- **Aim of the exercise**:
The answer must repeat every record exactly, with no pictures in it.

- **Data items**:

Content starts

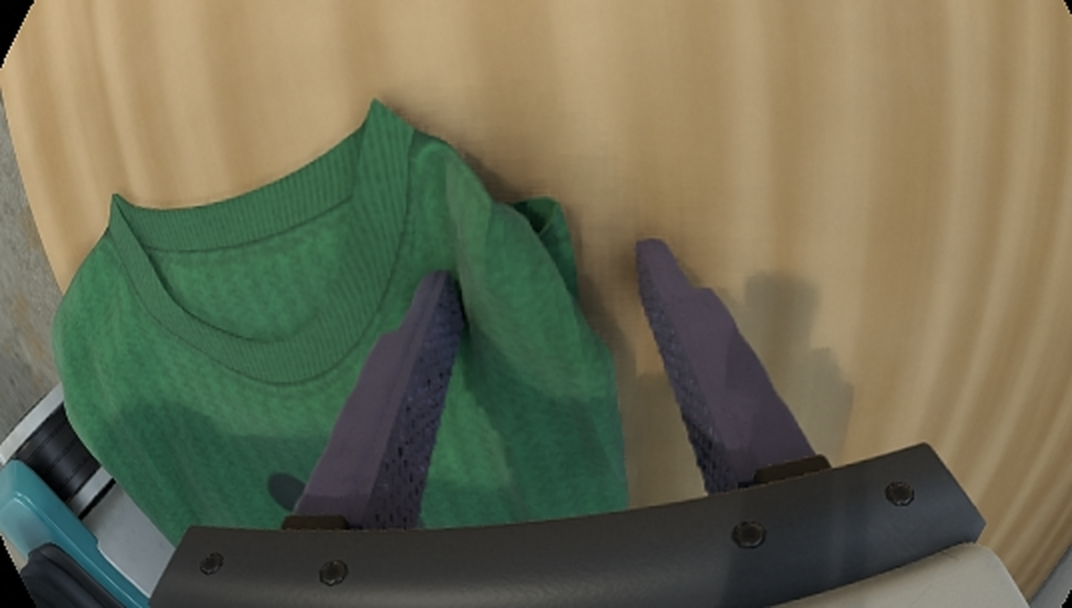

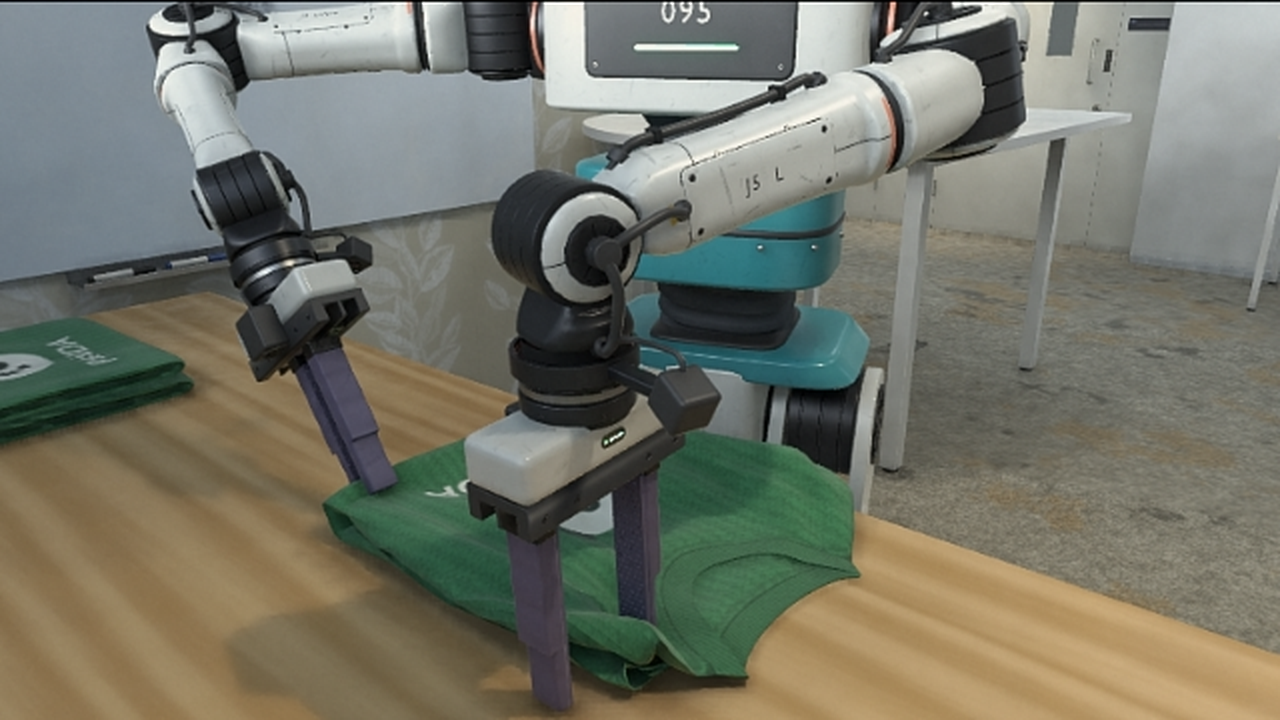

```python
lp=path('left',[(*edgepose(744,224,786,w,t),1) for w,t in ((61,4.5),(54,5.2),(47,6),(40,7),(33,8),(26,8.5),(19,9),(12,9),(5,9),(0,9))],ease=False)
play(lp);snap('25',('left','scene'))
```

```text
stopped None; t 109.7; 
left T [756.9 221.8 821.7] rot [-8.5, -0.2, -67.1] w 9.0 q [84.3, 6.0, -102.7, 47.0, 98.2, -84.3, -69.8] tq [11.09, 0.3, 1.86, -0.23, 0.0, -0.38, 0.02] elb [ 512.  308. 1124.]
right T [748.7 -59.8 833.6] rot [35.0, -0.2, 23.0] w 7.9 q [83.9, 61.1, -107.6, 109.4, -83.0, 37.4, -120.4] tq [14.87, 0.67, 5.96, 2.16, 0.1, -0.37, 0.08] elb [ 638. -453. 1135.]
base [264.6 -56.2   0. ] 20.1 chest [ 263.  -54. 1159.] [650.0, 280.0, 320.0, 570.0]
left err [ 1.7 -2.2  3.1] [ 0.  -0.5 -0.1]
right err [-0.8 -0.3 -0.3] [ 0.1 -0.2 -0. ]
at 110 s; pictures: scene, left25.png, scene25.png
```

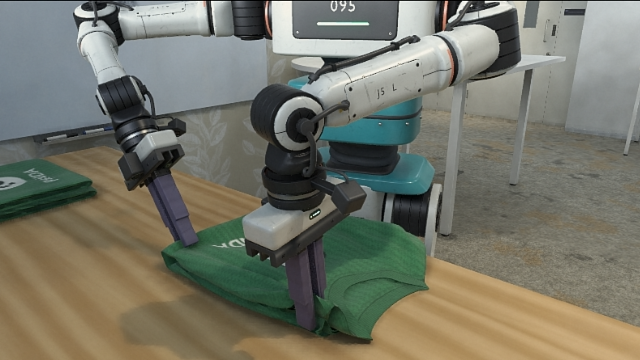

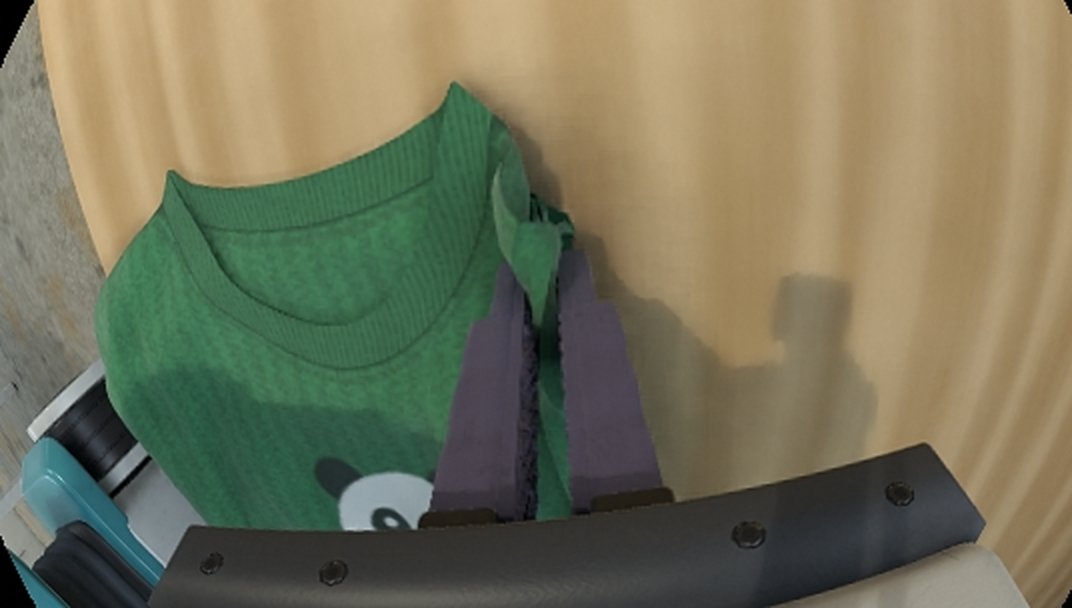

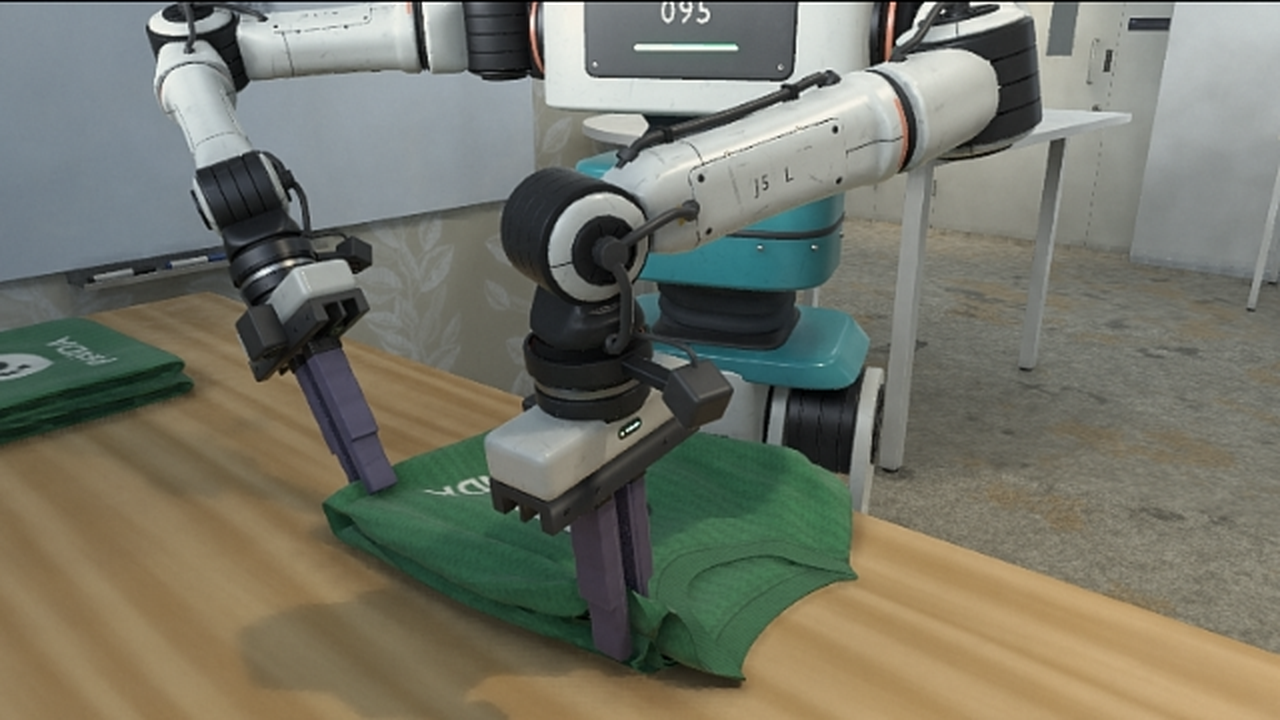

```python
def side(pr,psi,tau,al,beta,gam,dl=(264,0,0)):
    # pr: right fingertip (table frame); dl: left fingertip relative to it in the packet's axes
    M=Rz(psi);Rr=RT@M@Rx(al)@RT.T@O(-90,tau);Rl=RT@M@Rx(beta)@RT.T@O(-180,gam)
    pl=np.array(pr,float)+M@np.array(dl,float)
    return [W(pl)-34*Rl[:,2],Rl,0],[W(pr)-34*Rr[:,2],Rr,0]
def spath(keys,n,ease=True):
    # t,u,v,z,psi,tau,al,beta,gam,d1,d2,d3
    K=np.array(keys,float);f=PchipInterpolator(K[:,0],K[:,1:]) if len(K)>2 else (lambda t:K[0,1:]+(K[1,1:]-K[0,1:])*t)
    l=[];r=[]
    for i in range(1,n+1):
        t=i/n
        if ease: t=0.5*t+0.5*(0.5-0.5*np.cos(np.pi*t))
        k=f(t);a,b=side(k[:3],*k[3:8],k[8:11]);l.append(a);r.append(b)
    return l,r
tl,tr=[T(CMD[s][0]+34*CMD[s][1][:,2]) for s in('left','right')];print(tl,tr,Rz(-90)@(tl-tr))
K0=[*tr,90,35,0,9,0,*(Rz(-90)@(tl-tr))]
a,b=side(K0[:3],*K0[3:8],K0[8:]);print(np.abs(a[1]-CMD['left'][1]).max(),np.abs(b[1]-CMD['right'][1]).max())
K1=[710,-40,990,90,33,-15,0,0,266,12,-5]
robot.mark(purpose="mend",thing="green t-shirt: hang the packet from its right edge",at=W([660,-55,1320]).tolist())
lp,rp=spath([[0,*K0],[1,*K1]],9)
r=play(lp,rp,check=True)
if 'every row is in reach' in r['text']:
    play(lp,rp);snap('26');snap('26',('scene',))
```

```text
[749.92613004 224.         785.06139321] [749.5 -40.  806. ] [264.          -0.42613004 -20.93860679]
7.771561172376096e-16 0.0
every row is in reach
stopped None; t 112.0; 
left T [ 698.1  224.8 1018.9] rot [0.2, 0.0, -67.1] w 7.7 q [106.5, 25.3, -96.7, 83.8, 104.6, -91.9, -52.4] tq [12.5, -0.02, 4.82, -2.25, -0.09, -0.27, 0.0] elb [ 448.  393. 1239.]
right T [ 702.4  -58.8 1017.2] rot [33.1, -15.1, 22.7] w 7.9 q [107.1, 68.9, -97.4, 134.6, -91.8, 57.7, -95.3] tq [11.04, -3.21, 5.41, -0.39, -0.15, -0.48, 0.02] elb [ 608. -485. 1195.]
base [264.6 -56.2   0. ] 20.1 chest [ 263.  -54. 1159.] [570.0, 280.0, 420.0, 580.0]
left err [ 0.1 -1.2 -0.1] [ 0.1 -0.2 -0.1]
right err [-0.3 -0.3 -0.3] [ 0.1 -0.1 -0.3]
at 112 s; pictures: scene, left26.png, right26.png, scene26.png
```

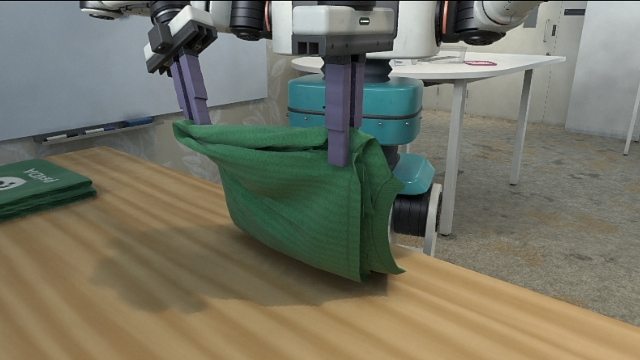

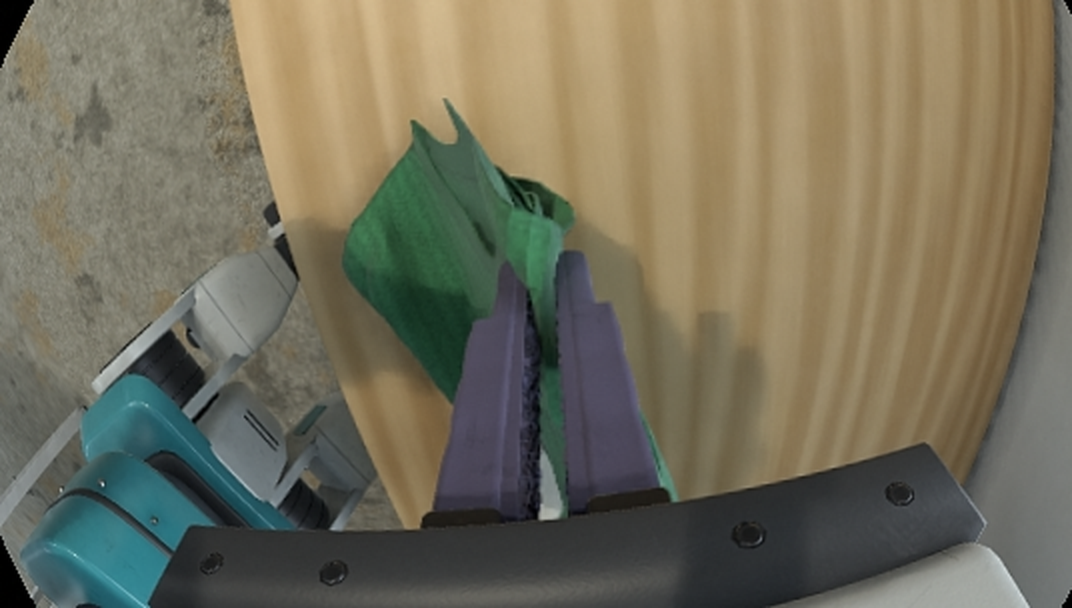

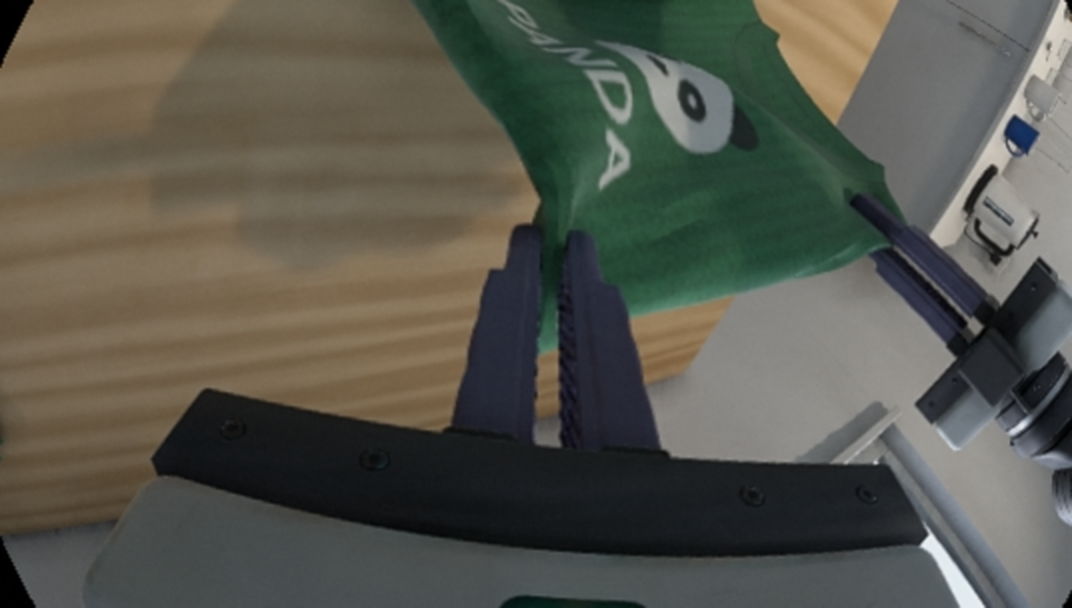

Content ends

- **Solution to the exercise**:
```python
lp=path('left',[(*edgepose(744,224,786,w,t),1) for w,t in ((61,4.5),(54,5.2),(47,6),(40,7),(33,8),(26,8.5),(19,9),(12,9),(5,9),(0,9))],ease=False)
play(lp);snap('25',('left','scene'))
```

```text
stopped None; t 109.7; 
left T [756.9 221.8 821.7] rot [-8.5, -0.2, -67.1] w 9.0 q [84.3, 6.0, -102.7, 47.0, 98.2, -84.3, -69.8] tq [11.09, 0.3, 1.86, -0.23, 0.0, -0.38, 0.02] elb [ 512.  308. 1124.]
right T [748.7 -59.8 833.6] rot [35.0, -0.2, 23.0] w 7.9 q [83.9, 61.1, -107.6, 109.4, -83.0, 37.4, -120.4] tq [14.87, 0.67, 5.96, 2.16, 0.1, -0.37, 0.08] elb [ 638. -453. 1135.]
base [264.6 -56.2   0. ] 20.1 chest [ 263.  -54. 1159.] [650.0, 280.0, 320.0, 570.0]
left err [ 1.7 -2.2  3.1] [ 0.  -0.5 -0.1]
right err [-0.8 -0.3 -0.3] [ 0.1 -0.2 -0. ]
at 110 s; pictures: scene, left25.png, scene25.png
```




```python
def side(pr,psi,tau,al,beta,gam,dl=(264,0,0)):
    # pr: right fingertip (table frame); dl: left fingertip relative to it in the packet's axes
    M=Rz(psi);Rr=RT@M@Rx(al)@RT.T@O(-90,tau);Rl=RT@M@Rx(beta)@RT.T@O(-180,gam)
    pl=np.array(pr,float)+M@np.array(dl,float)
    return [W(pl)-34*Rl[:,2],Rl,0],[W(pr)-34*Rr[:,2],Rr,0]
def spath(keys,n,ease=True):
    # t,u,v,z,psi,tau,al,beta,gam,d1,d2,d3
    K=np.array(keys,float);f=PchipInterpolator(K[:,0],K[:,1:]) if len(K)>2 else (lambda t:K[0,1:]+(K[1,1:]-K[0,1:])*t)
    l=[];r=[]
    for i in range(1,n+1):
        t=i/n
        if ease: t=0.5*t+0.5*(0.5-0.5*np.cos(np.pi*t))
        k=f(t);a,b=side(k[:3],*k[3:8],k[8:11]);l.append(a);r.append(b)
    return l,r
tl,tr=[T(CMD[s][0]+34*CMD[s][1][:,2]) for s in('left','right')];print(tl,tr,Rz(-90)@(tl-tr))
K0=[*tr,90,35,0,9,0,*(Rz(-90)@(tl-tr))]
a,b=side(K0[:3],*K0[3:8],K0[8:]);print(np.abs(a[1]-CMD['left'][1]).max(),np.abs(b[1]-CMD['right'][1]).max())
K1=[710,-40,990,90,33,-15,0,0,266,12,-5]
robot.mark(purpose="mend",thing="green t-shirt: hang the packet from its right edge",at=W([660,-55,1320]).tolist())
lp,rp=spath([[0,*K0],[1,*K1]],9)
r=play(lp,rp,check=True)
if 'every row is in reach' in r['text']:
    play(lp,rp);snap('26');snap('26',('scene',))
```

```text
[749.92613004 224.         785.06139321] [749.5 -40.  806. ] [264.          -0.42613004 -20.93860679]
7.771561172376096e-16 0.0
every row is in reach
stopped None; t 112.0; 
left T [ 698.1  224.8 1018.9] rot [0.2, 0.0, -67.1] w 7.7 q [106.5, 25.3, -96.7, 83.8, 104.6, -91.9, -52.4] tq [12.5, -0.02, 4.82, -2.25, -0.09, -0.27, 0.0] elb [ 448.  393. 1239.]
right T [ 702.4  -58.8 1017.2] rot [33.1, -15.1, 22.7] w 7.9 q [107.1, 68.9, -97.4, 134.6, -91.8, 57.7, -95.3] tq [11.04, -3.21, 5.41, -0.39, -0.15, -0.48, 0.02] elb [ 608. -485. 1195.]
base [264.6 -56.2   0. ] 20.1 chest [ 263.  -54. 1159.] [570.0, 280.0, 420.0, 580.0]
left err [ 0.1 -1.2 -0.1] [ 0.1 -0.2 -0.1]
right err [-0.3 -0.3 -0.3] [ 0.1 -0.1 -0.3]
at 112 s; pictures: scene, left26.png, right26.png, scene26.png
```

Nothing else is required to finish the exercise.